Можно, конечно, спорить, не соглашаться с мнением З. Фрейда, но, думается, что четко подметил те опасности, что ожидают исследователя исторической персоналии. Подчеркну, именно исследователя исторической персоналии, а не биографа знаменитой личности, который работает в формате хронологической модели, представляющей собой наиболее упрощенную схему воспроизведения жизненного пути от рождения до смерти. Она состоит в виде перечня дат. Здесь возможен поиск для уточнения некоторых событий.

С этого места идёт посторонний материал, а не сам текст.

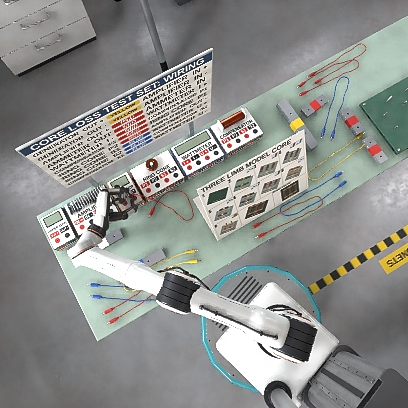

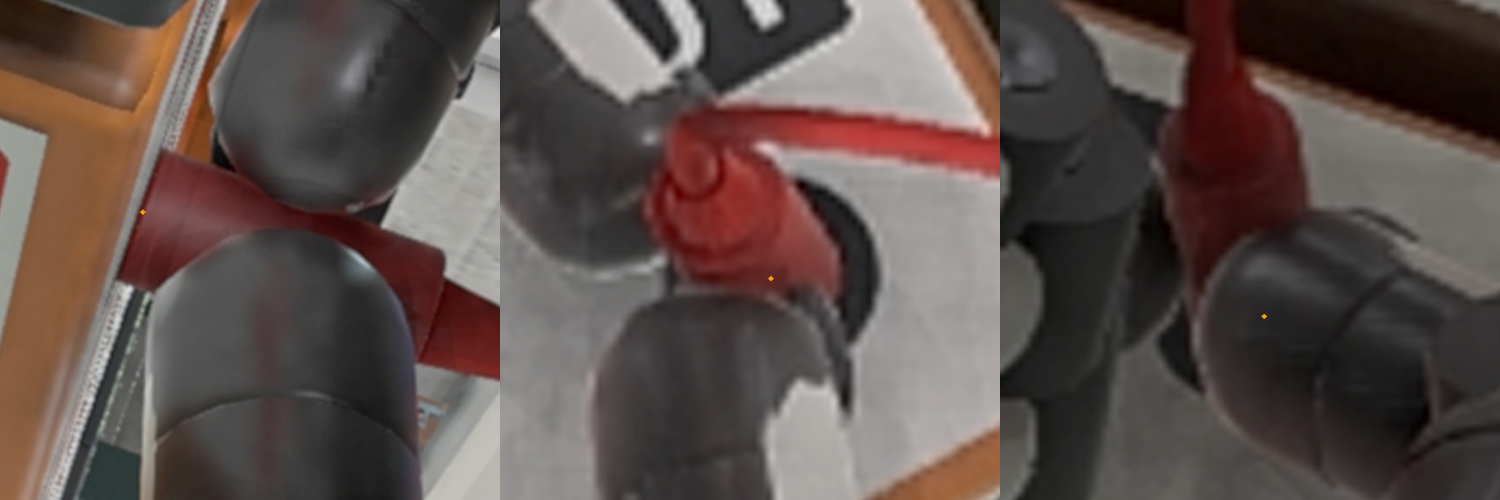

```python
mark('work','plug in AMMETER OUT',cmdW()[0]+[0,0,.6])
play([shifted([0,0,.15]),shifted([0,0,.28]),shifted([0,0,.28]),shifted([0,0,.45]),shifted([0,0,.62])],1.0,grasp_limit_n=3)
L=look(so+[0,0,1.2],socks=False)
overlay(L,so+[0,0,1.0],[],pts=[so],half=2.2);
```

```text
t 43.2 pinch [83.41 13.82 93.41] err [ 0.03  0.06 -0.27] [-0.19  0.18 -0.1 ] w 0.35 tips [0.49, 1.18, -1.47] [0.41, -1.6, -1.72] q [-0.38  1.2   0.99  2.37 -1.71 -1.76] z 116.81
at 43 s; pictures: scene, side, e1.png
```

Биограф, когда он работает в формате функциональной модели, сосредоточив внимание на тех этапах, в которых реализуется основной вид профессиональной деятельности, также не в силах глубоко проанализировать историческую персоналию. Если же биограф знаменитой исторической личности станет придерживаться психологической модели, поставив в центр исследования мотивы поступков, намерений, сомнений, поиски принятия решений, влияния окружающих и пр., все равно не исследует полно историческую персоналию.

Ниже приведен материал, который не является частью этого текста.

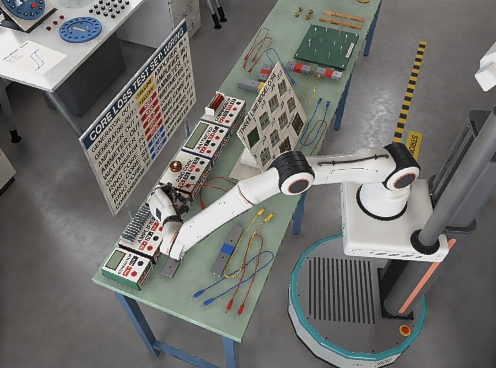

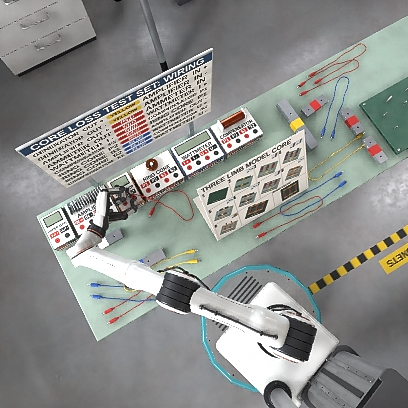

В любом случае, пытаясь исследовать историческую персоналию, авторы скатятся (при соблюдении условий, изложенных выше) к написанию биографии, ибо, ох, как трудно избежать соблазна биографию писать. Биографию писать все-таки легче[32].
И чтобы выйти из формата просто биографии нужно использовать проблемно-хронологический подход к познанию истории. В нем есть две составляющие — проблемная и хронологическая, находящиеся в тесном диалектическом единстве. Однако проблемная составляющая является ведущей. Именно она наиболее оптимальна при исследовании исторических персоналии, так как позволяет охватить относительно полно историческом пространстве и во времени многоаспектность, конкретно-исторической обстановки, в которой протекала жизнь и деятельность исследуемой исторической личности. Применение проблемного подхода способствует разделению единой ткани исследования на ряд важных проблем. Вместе с тем, следует учитывать то, что без реконструкции событий в их временной последовательности нельзя понять глубину содержания жизни и деятельности исторической персоналии. Поэтому хронологический подход позволили выстроить хронологический ряд его жизни и деятельности, обоснованный как логически, так и исторически.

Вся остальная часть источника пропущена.